Un’affinità importante riguarda il grande rispetto che l’islam ha per Mariam (la Vergine Maria ) e Isa (Gesù), come pure per i libri sacri degli ebrei (Torah) e dei cristiani (Vangeli). Altre somiglianze riguardano il modo umano di percepire, sentire, parlare e, quindi, pregare un unico Dio, il credere nel giorno dei giudizio, nella vita eterna, nel paradiso, negli angeli, nell’inferno e nei demoni; e infine l’amore e l’obbedienza nei riguardi di Dio.

In Italia esistono concrete difficoltà nel dialogo tra cristiani e musulmani, non certo per colpa della Chiesa — e questo lo dice un musulmano — ma per il fatto che non esistono rappresentanti reali o che siano veramente rappresentativi dell’enorme varietà di quel mosaico così vasto e diversifica­to che è l’islam in Italia.
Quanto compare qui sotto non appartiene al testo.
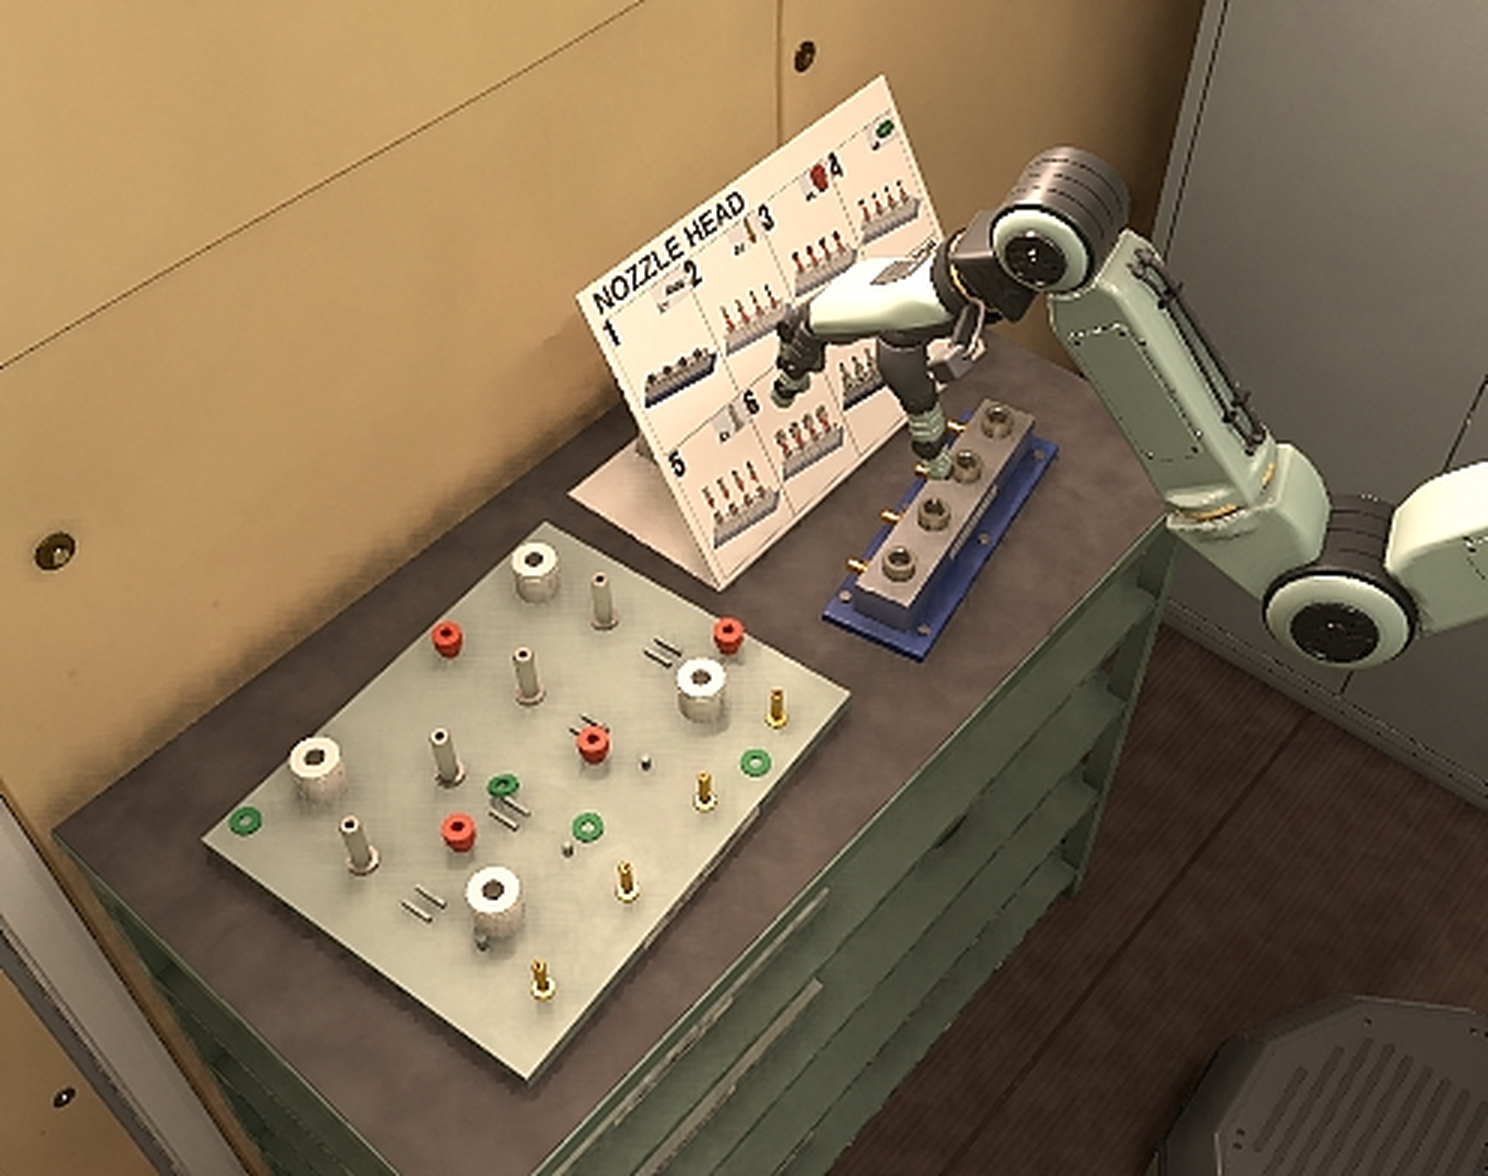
 ·         La guerra santa senza armi

Gli impedimenti ad un rispetto reciproco e, di conseguenza, al dialogo derivano dall’ignoranza che separa tra di loro i musulmani, e questi ultimi dai credenti di altre confessioni religiose. Le comunità dei musulmani esitano ad accettare un esponente che parli in “loro” nome. Ma in nome di chi? Come Presidente dell’Associazione Musulmani Italiani (AMI) sto lavorando per ottenere un riconoscimento da parte dei paesi islamici e dei capi di governo ricono­sciuti dal mondo islamico. La mia azione in questo senso è motivata dal fatto che, nel variegato mondo che si chiama “Islam”, anche un buon musulmano si perde. In verità, non si perderà mai se legge e cerca nel Corano la Voce di Allah (Lode a Lui) che parla al suo cuore e a quello di ogni uomo, ma ... se ascolta le parole di altri che leggono per lui, sostituendosi alla sua mente ed al suo cuore, allora sì che si perde!
Dico questo perché in Italia, cosi come in molti altri paesi, anche un praticante di qualsiasi livello culturale può proclamarsi “imam”. Con ciò non voglio esprimere mancanza di riguardo verso alcuna persona, nè verso determinate categorie sociali, professioni o mestieri; ma credo che ognuno, per rispetto di se stesso e di ciò che afferma, debba avere prima di tutto rispetto per gli altri. E gli altri si rispettano quando ognuno agisce in conformità con ciò che è: il macellaio vende la carne, il falegname i mobili, il giornalista scrive il suo articolo, il prete parla di Cristo, l’imam del Corano... Ma chi può dire di essere un “imam”? Quale autorità religiosa lo ha riconosciuto tale? In quale paese? A quale gruppo o comunità appartie­ne? Di che importanza e di quanti membri è composta?
L’islam si compone di varie scuole di pensiero. La prima grande divisione è tra sunniti e sciiti. Dopodiché esistono i cosiddetti scismatici, anche se molti di essi non possono essere considerati in questo modo, visto che alcuni vantano una discendenza diret­ta dal Profeta (per esempio gli hascemiti che sono i “nobili” designati dal Profeta stesso come guardiani dei luoghi sacri). Bisogna inoltre considerare che non tutti gli arabi sono musulmani. Solo in Egitto sono pre­senti dieci milioni di cristiani, in Iran esistono le chiese precalcedonesi. ed in tutto il mondo le diverse comunità religiose convivono da millenni in maniera abbastanza pacifica.
Ciò che si è voluto accadesse in Palestina è solo politica, potere, denaro; e ciò che avviene per colpa dei fanatici religiosi — che non rappresentano le religioni — è ugualmente politica, potere e denaro. Possiamo dire, quindi, che non esiste scontro di culture e di religioni. Se una guerra la vogliamo fare, facciamola insieme, ma contro l’ignoranza e senza nessuna arma.